CEO Ziad Ghanem said in an interview with MJBizDaily that part of what’s driving those increases is thinking more carefully about various types of consumer segments in different regions of the state.

Michigan borders Indiana, Ohio and Wisconsin.

Indiana and Wisconsin have no legal marijuana markets, and Ohio’s is currently medical only.

Ghanem said stores close to the border have a different product mix than urban stores – for example, with premium products such as Cookies being a hot commodity among curious cross-border buyers.

Those border-store consumers also take less frequent trips but also want to buy more – meaning bulk and value are important to prioritize in those stores as well.

“We’re looking for those insights and making decisions based on that data,” Ghanem said.

Despite the company’s accomplishments thus far, the remainder of 2023 and 2024 will be the true test of whether TerrAscend is positioned for success.

Wild has repeatedly said on earnings calls and media interviews that the TSX listing isn’t a “magic bullet” that will immediately solve problems around raising capital.

But he told MJBizDaily he believes the listing is already making some crucial incremental progress.

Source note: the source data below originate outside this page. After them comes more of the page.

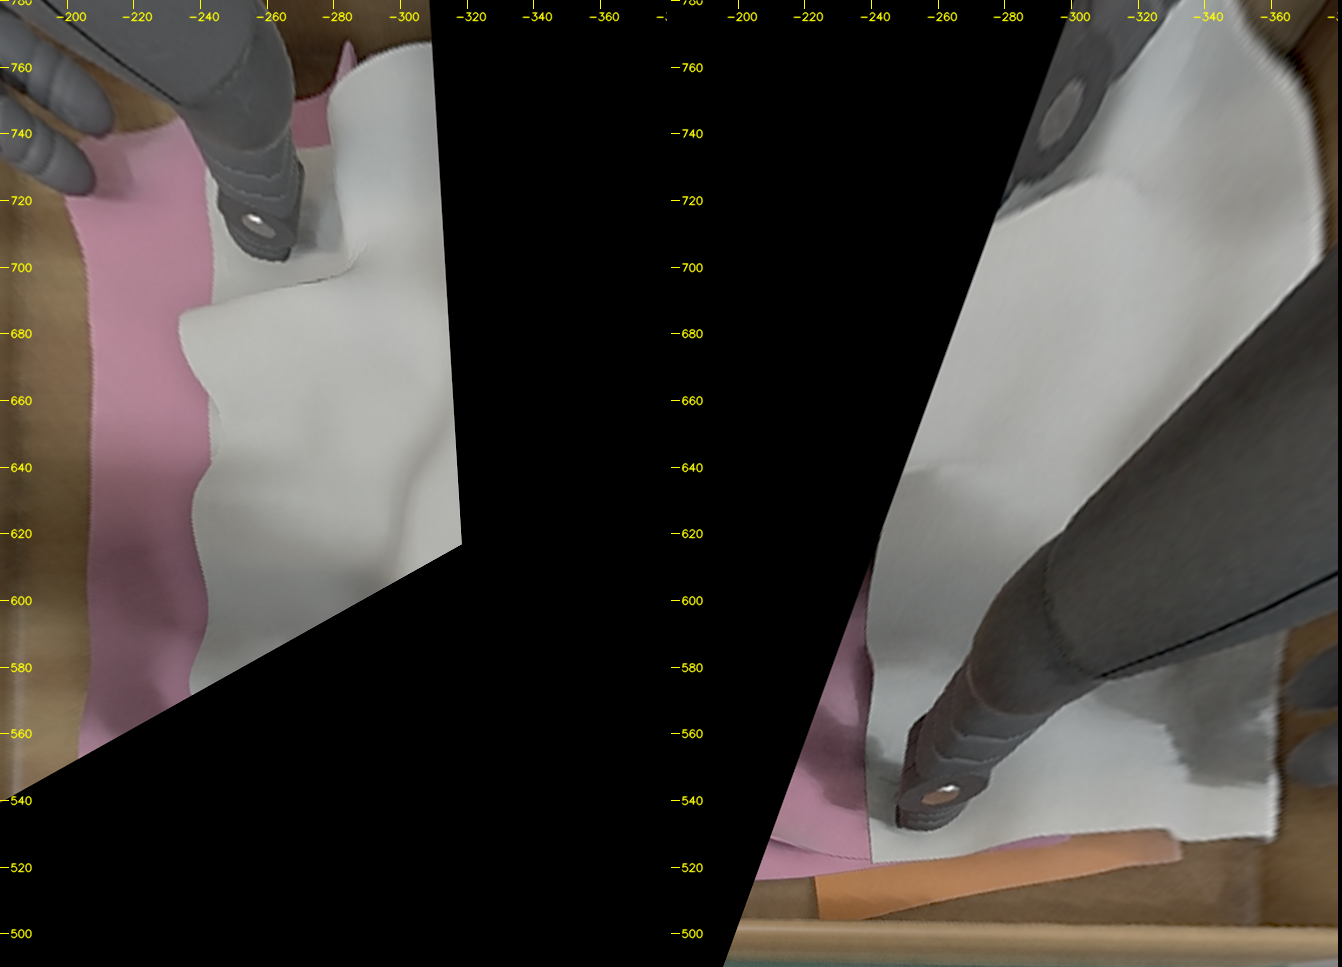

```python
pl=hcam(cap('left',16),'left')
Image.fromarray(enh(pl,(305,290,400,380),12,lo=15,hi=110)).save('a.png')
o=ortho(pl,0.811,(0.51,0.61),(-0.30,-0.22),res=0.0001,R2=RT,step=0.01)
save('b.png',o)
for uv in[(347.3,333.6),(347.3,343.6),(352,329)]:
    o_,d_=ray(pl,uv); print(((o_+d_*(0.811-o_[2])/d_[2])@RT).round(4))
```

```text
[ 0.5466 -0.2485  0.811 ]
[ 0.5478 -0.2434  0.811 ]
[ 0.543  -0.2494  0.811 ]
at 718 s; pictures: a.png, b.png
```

For example, Morgan Stanley and BNY Mellon have removed the ban on providing custodial services for the company’s TSX listing, which could improve its chances of securing the institutional investment it hopes for in an upcoming road show.

The slow pace of federal marijuana reform and disappointing returns so far have scared a lot of investors away from the industry in recent years, and it’s far from certain the TSX listing will generate institutional investors’ interest in TerrAscend.

Firms will need to decide whether investing fits within their compliance, Wild said, but at least he knows the ban won’t get in the way if TerrAscend can attract interest.

“We’ve got what we think is a really good growth story out of this,” he said.

“I’m super grateful that we’re not where we were a year ago. where we got this thing that people thought might be good but we weren’t able to go in there and tell them.”